BYD menjadi pusat dari dinamika ini. Sejak sahamnya mencapai puncak pada akhir Mei, nilai pasar BYD telah anjlok hingga US$21,5 miliar. Langkah agresifnya, mulai dari pemotongan harga hingga menekan pemasok untuk menurunkan biaya komponen, dipandang sebagai strategi mendominasi pasar.

"Jelas bagi semua orang bahwa pemain terbesar melakukan hal ini. Mereka menginginkan monopoli yang membuat semua orang menyerah,” kata Siebert.

Kekhawatiran ini bahkan disuarakan oleh media yang dikendalikan pemerintah. People's Daily, kanal berita milik Partai Komunis, memperingatkan bahwa produk berkualitas rendah akibat tekanan diskon dapat merusak reputasi global mobil buatan Cina.

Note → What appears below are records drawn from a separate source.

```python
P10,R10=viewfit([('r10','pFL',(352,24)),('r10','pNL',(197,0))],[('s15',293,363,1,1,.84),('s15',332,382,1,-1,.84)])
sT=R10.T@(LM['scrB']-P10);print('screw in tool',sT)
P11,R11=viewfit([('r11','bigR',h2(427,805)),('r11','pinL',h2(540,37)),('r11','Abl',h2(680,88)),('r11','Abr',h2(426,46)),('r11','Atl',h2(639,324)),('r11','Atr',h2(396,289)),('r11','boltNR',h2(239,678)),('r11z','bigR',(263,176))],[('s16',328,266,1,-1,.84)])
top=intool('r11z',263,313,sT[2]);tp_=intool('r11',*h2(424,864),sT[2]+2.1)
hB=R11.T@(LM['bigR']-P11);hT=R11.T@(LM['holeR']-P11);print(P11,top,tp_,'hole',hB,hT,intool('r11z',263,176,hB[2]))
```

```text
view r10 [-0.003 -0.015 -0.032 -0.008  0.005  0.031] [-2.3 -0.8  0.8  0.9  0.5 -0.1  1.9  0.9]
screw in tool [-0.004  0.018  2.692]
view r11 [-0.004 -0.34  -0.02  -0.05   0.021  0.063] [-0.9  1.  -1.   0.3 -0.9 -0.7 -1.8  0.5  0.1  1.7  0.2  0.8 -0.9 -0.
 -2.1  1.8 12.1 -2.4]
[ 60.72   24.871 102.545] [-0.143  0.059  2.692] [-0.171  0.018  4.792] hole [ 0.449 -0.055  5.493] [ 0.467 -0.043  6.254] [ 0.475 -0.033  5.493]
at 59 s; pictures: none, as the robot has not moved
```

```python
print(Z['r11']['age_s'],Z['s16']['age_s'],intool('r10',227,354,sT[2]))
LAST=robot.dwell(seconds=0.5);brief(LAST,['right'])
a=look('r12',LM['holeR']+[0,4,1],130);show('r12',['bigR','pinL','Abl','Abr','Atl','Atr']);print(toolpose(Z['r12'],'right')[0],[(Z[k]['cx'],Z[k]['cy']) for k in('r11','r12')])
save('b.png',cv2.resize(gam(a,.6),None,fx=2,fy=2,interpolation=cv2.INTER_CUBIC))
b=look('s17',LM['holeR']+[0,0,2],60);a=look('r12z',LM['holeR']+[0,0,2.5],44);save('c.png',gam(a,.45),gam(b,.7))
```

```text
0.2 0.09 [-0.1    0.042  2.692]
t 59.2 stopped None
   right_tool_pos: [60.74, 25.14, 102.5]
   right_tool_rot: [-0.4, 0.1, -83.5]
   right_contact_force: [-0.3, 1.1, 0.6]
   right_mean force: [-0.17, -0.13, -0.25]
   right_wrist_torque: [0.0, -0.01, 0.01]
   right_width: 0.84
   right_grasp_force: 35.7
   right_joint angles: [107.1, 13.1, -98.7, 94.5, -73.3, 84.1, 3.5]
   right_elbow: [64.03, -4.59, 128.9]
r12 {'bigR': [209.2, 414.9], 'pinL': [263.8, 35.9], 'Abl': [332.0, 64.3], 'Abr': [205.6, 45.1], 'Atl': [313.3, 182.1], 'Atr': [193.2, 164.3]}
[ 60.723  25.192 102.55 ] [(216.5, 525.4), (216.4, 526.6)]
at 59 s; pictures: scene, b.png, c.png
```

Dampak domino dari konsumen, dealer, dan pemasok

Sementara konsumen menikmati mobil listrik dengan harga miring, ada risiko yang tak bisa diabaikan. Harga yang tidak stabil menimbulkan ketidakpercayaan konsumen. Banyak pertanyaan mengemuka di media sosial: mengapa membeli sekarang, jika minggu depan bisa lebih murah?

Ketidakpastian ini diperparah oleh potensi penurunan kualitas produk karena perusahaan harus menekan biaya. Risiko terhadap keselamatan, layanan purnajual, dan keberlanjutan rantai pasok menjadi ancaman nyata.

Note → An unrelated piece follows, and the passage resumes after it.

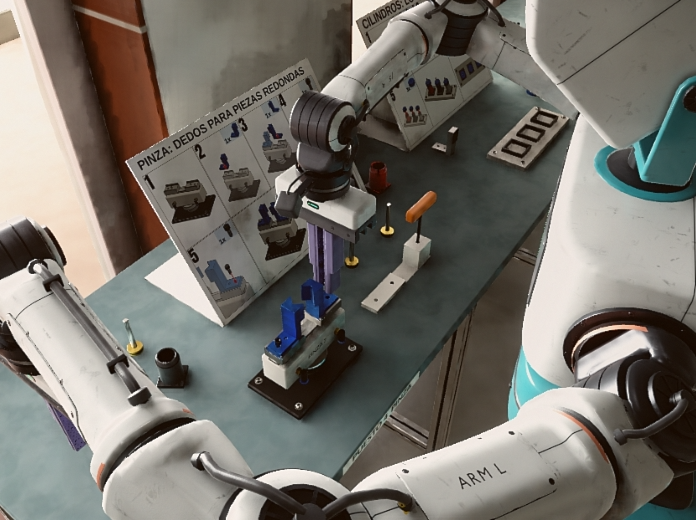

Jaringan dealer pun ikut terpukul. Sejak April, dua grup dealer dilaporkan bangkrut—keduanya menjual mobil BYD. Di sisi lain, pemasok komponen juga mengalami tekanan besar. BYD bahkan dikabarkan meminta diskon kepada pemasok akhir tahun lalu, yang memicu kekhawatiran soal kesehatan keuangan raksasa otomotif ini.

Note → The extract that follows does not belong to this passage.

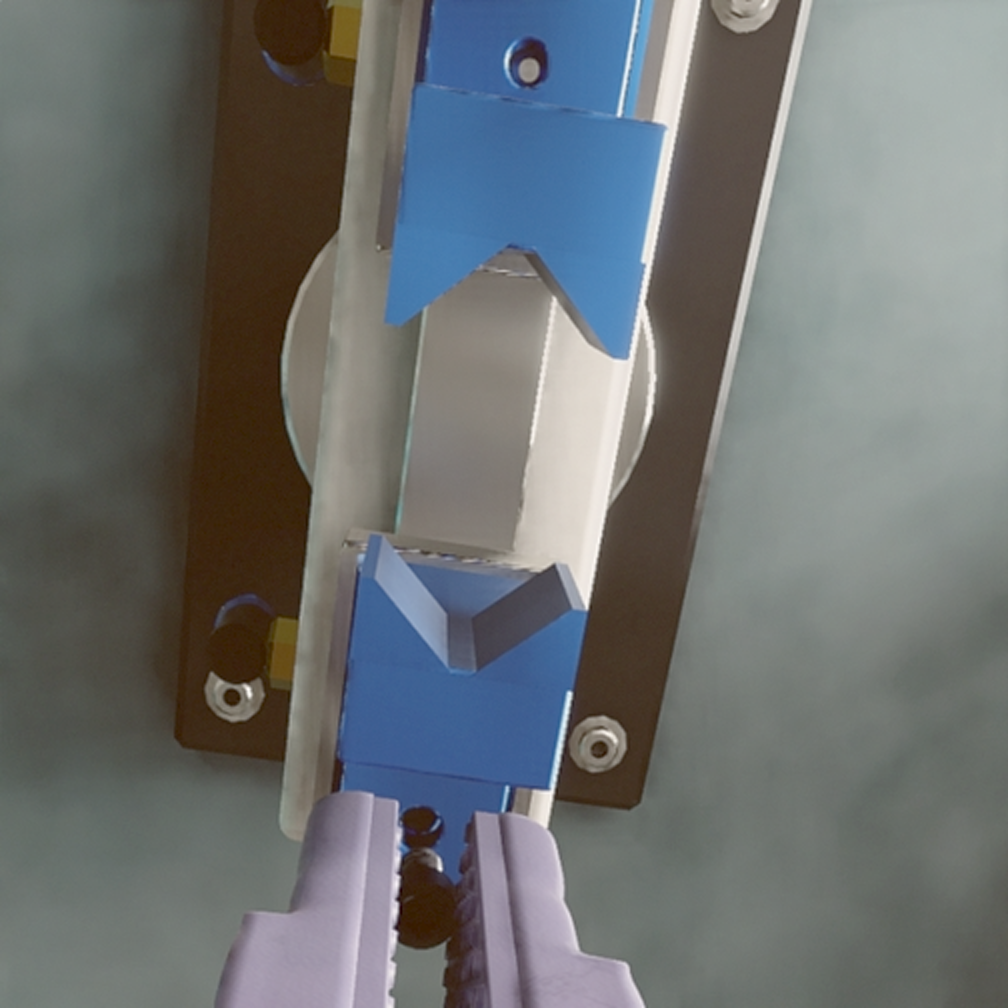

GMT Research menyebut utang bersih BYD kemungkinan jauh lebih besar dari laporan resmi—mencapai 323 miliar yuan atau sekitar US$45 miliar.

Pemerintah Cina telah mencoba meredam perang harga ini sebelumnya. Pada pertengahan 2023, 16 produsen mobil besar termasuk Tesla, BYD, dan Geely menandatangani pakta anti-perang harga yang disaksikan oleh Asosiasi Produsen Mobil Cina (CAAM). Namun, hanya dalam hitungan hari, asosiasi mencabut sebagian isi kesepakatan karena dinilai melanggar hukum antimonopoli.

Kini, dengan tekanan yang terus meningkat, pemerintah kembali mendesak produsen untuk mengendalikan diri. Mereka diminta tidak menjual mobil di bawah harga pokok atau menawarkan diskon tidak masuk akal. Namun, langkah ini bisa dibilang terlambat, mengingat pasar sudah telanjur terbiasa dengan perang diskon.

Sejumlah analis menyebutkan bahwa produsen asing seperti Tesla sebaiknya berpikir ulang untuk terus bermain di Cina. Menurut John Murphy dari Bank of America, "Tesla mungkin perlu berada di sana untuk memahami dinamika pasar, tetapi risikonya sangat besar."